New data from Capgemini Consulting and QuantiaMD adds a new twist to the reduced-rep-access storyline: the rep’s role is being increasingly edged out as newer, younger doctors comprise a greater proportion of practicing physicians.

The poll included responses from almost 3,000 physicians, which included private practice, specialty-group and hospital-based practitioners and organizational groups like accountable care organizations, independent practice associations, and physician hospital organizations. Specialists accounted for 42% of the answers, and primary care physicians 58%.

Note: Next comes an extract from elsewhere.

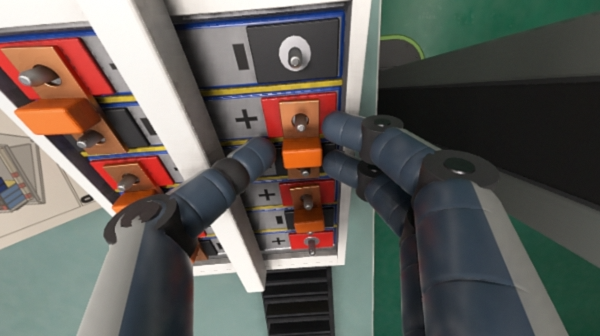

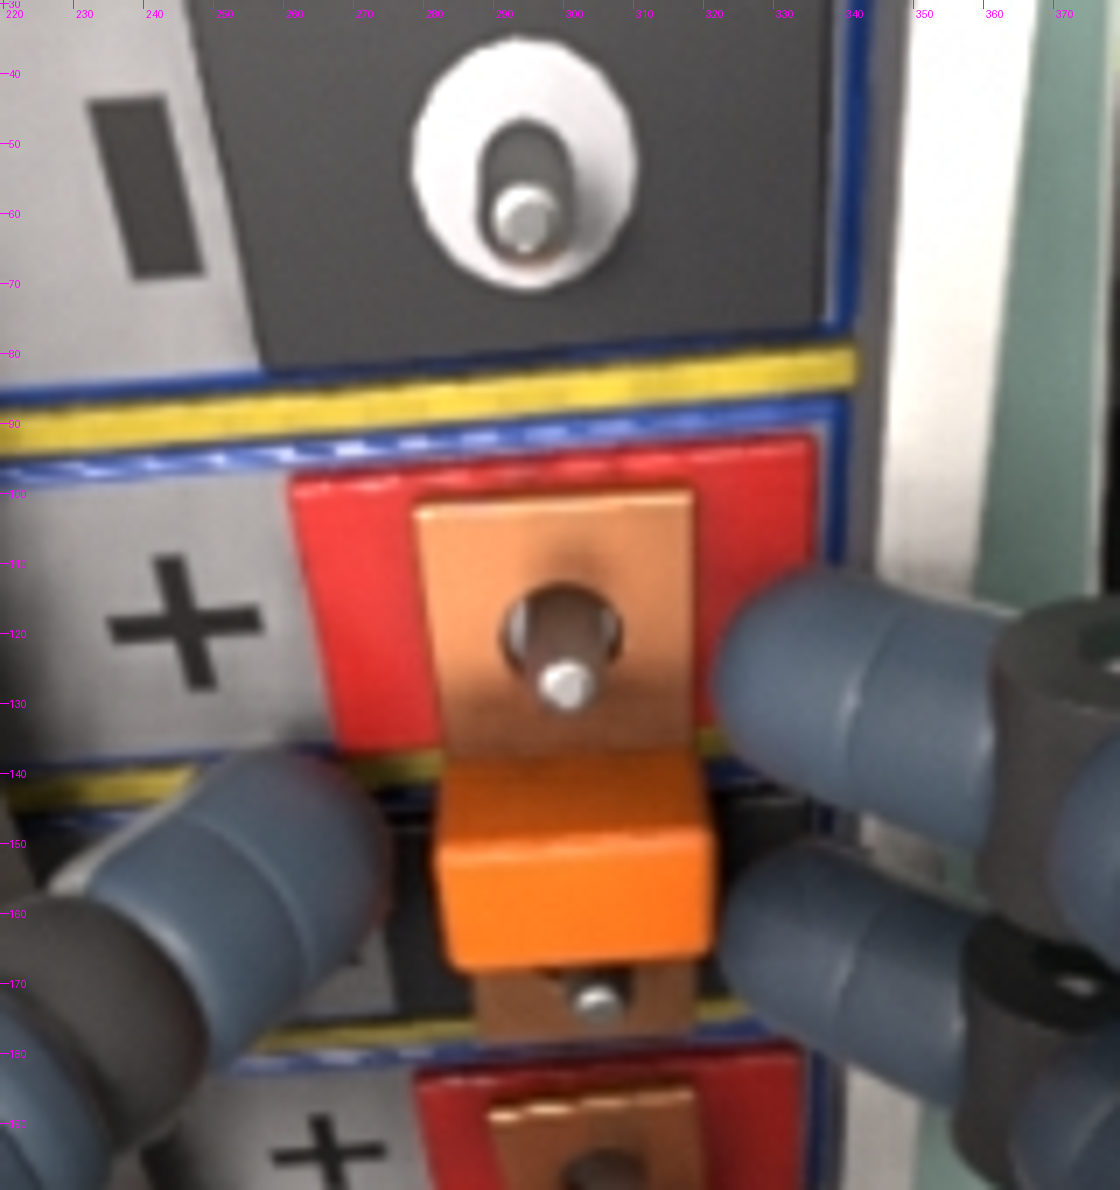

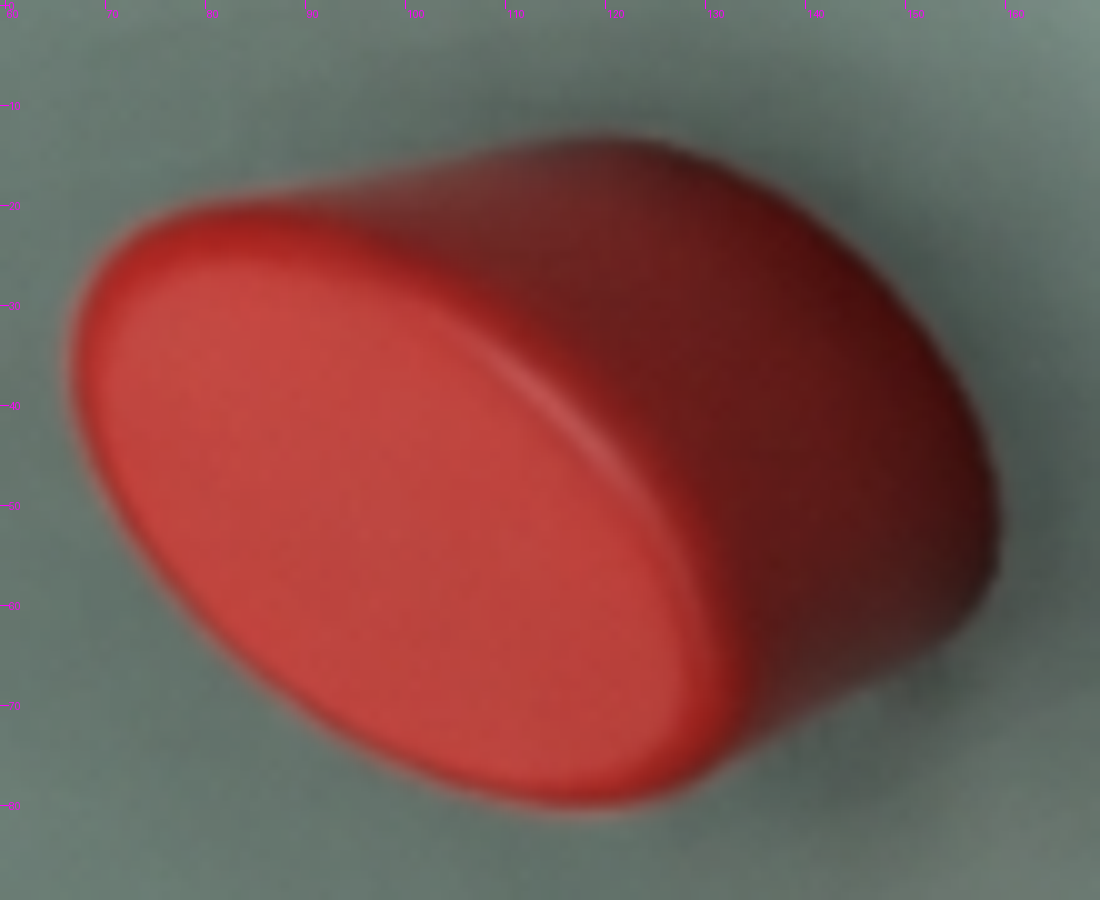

This is not strictly an age issue, but rather an organizational one. Capgemini found that 90% of new doctors join health systems right out of school, compared to 50% of established physicians who work independently. This set-up is significant for two reasons: Capgemini and Quantia’s researchers found that group-practice rules bar around 40% of new doctors from seeing reps at all and around 70% to 80% of new doctors can see reps, but within limits, such as no more than three visits from a rep from any company in a given month.

Meanwhile, Capgemini says 47% of all physicians are over the age of 50. This means the legacy doctors, who have a history of sales-rep contact, are being displaced by doctors whose experience template is one that increasingly excludes the in-person visit.

Both established and new doctors largely favor digital contact, with 67% of all physicians saying they preferred digital pharmaceutical information over resources like reps and printed matter. Broken out by age group, this preference hit 80% among newer physicians, and includes contact such as e-mails, websites, e-details and social media.

An easy explanation for a digital preference is flexibility, since doctors can look at information when they want. However, researchers found that docs liked digital because the offerings feel personalized since they are given what they consider relevant content.

In terms of media touchpoints, 40% of surveyed doctors told researchers that digital was their top choice for relevant content, with 33% saying sales reps provided a similar experience. While second place is not losing, Capgemini’s follow-on information should make sales teams restless: in the overall scope of information sources, 20% of doctors said they preferred reps. This is down from 27% in 2012.

Capgemini’s researchers found that when doctors do meet with reps, product information is the key reason for a live chat. Reps lead this category with a 28% preference, compared to 27% for digital, 25% for print and 25% for phone. In the ranking for valued clinical/medical information resources, reps ranked third at 26%, compared to digital’s 31% and print media’s 35%.